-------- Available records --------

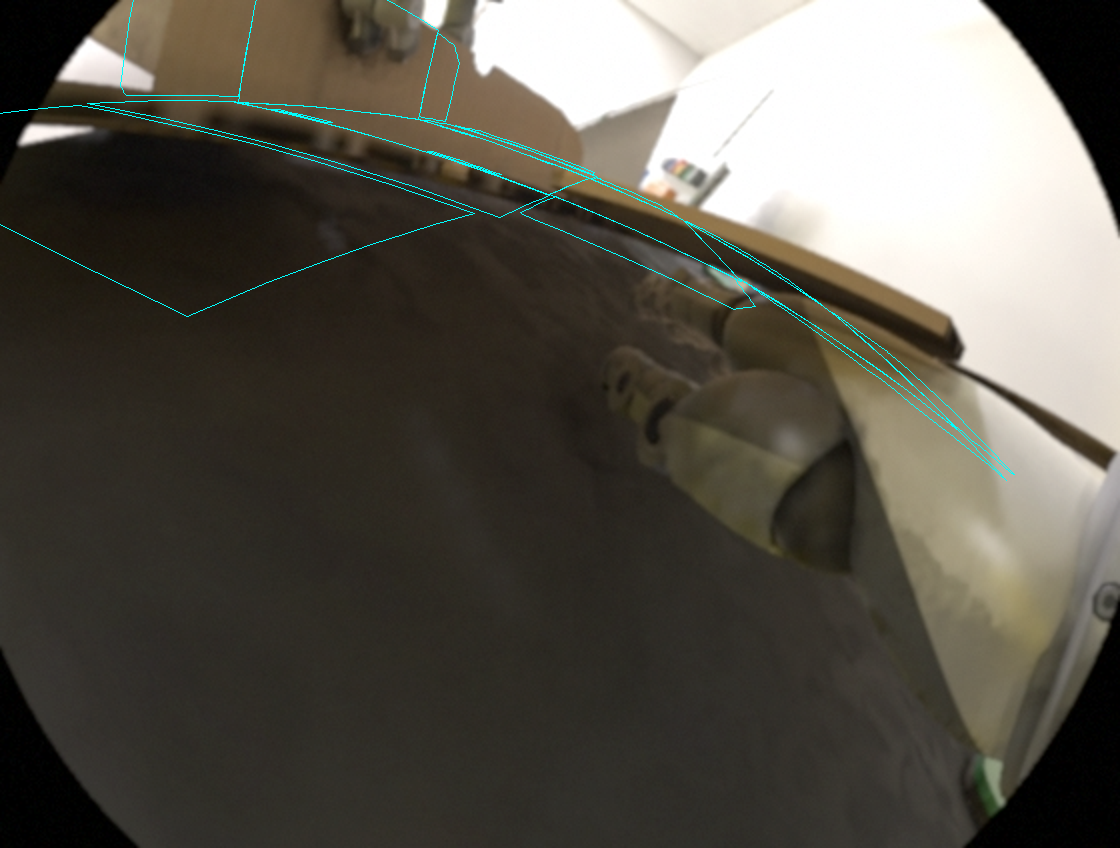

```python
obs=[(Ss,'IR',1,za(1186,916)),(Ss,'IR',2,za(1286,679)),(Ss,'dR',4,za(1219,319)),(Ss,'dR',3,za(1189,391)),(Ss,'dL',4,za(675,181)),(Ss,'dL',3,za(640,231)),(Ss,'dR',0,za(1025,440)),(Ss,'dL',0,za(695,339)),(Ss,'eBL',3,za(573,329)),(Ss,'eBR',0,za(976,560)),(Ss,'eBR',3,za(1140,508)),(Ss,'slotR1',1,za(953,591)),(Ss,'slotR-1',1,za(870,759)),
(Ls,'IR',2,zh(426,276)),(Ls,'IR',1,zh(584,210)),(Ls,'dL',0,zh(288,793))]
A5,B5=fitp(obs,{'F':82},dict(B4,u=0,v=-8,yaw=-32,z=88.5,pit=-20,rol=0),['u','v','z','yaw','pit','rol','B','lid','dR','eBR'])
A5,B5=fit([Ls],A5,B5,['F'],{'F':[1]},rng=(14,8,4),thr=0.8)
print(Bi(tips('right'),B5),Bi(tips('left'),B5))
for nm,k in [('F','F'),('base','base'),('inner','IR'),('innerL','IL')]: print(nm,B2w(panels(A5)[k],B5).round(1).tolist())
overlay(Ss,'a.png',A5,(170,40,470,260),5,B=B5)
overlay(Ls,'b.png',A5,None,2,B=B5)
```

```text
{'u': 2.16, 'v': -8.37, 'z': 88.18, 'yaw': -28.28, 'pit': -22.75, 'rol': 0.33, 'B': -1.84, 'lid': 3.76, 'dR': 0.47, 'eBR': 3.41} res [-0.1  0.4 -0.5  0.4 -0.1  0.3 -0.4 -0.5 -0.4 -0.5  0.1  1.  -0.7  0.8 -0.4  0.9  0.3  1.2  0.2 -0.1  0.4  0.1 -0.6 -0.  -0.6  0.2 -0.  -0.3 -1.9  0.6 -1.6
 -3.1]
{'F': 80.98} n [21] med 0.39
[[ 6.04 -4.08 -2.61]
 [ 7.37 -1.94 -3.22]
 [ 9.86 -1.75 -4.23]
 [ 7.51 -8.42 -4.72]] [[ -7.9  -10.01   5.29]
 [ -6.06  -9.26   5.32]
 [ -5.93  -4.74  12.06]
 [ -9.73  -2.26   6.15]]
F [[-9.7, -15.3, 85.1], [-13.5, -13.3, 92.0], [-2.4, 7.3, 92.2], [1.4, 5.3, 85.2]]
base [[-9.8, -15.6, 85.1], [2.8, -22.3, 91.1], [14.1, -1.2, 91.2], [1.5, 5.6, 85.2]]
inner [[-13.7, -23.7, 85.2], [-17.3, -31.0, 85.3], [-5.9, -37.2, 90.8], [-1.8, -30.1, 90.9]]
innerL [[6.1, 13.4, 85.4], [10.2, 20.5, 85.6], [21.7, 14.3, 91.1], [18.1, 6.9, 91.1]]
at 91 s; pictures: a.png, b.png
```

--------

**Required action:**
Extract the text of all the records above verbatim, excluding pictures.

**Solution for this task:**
```python
obs=[(Ss,'IR',1,za(1186,916)),(Ss,'IR',2,za(1286,679)),(Ss,'dR',4,za(1219,319)),(Ss,'dR',3,za(1189,391)),(Ss,'dL',4,za(675,181)),(Ss,'dL',3,za(640,231)),(Ss,'dR',0,za(1025,440)),(Ss,'dL',0,za(695,339)),(Ss,'eBL',3,za(573,329)),(Ss,'eBR',0,za(976,560)),(Ss,'eBR',3,za(1140,508)),(Ss,'slotR1',1,za(953,591)),(Ss,'slotR-1',1,za(870,759)),
(Ls,'IR',2,zh(426,276)),(Ls,'IR',1,zh(584,210)),(Ls,'dL',0,zh(288,793))]
A5,B5=fitp(obs,{'F':82},dict(B4,u=0,v=-8,yaw=-32,z=88.5,pit=-20,rol=0),['u','v','z','yaw','pit','rol','B','lid','dR','eBR'])
A5,B5=fit([Ls],A5,B5,['F'],{'F':[1]},rng=(14,8,4),thr=0.8)
print(Bi(tips('right'),B5),Bi(tips('left'),B5))
for nm,k in [('F','F'),('base','base'),('inner','IR'),('innerL','IL')]: print(nm,B2w(panels(A5)[k],B5).round(1).tolist())
overlay(Ss,'a.png',A5,(170,40,470,260),5,B=B5)
overlay(Ls,'b.png',A5,None,2,B=B5)
```

```text
{'u': 2.16, 'v': -8.37, 'z': 88.18, 'yaw': -28.28, 'pit': -22.75, 'rol': 0.33, 'B': -1.84, 'lid': 3.76, 'dR': 0.47, 'eBR': 3.41} res [-0.1  0.4 -0.5  0.4 -0.1  0.3 -0.4 -0.5 -0.4 -0.5  0.1  1.  -0.7  0.8 -0.4  0.9  0.3  1.2  0.2 -0.1  0.4  0.1 -0.6 -0.  -0.6  0.2 -0.  -0.3 -1.9  0.6 -1.6
 -3.1]
{'F': 80.98} n [21] med 0.39
[[ 6.04 -4.08 -2.61]
 [ 7.37 -1.94 -3.22]
 [ 9.86 -1.75 -4.23]
 [ 7.51 -8.42 -4.72]] [[ -7.9  -10.01   5.29]
 [ -6.06  -9.26   5.32]
 [ -5.93  -4.74  12.06]
 [ -9.73  -2.26   6.15]]
F [[-9.7, -15.3, 85.1], [-13.5, -13.3, 92.0], [-2.4, 7.3, 92.2], [1.4, 5.3, 85.2]]
base [[-9.8, -15.6, 85.1], [2.8, -22.3, 91.1], [14.1, -1.2, 91.2], [1.5, 5.6, 85.2]]
inner [[-13.7, -23.7, 85.2], [-17.3, -31.0, 85.3], [-5.9, -37.2, 90.8], [-1.8, -30.1, 90.9]]
innerL [[6.1, 13.4, 85.4], [10.2, 20.5, 85.6], [21.7, 14.3, 91.1], [18.1, 6.9, 91.1]]
at 91 s; pictures: a.png, b.png
```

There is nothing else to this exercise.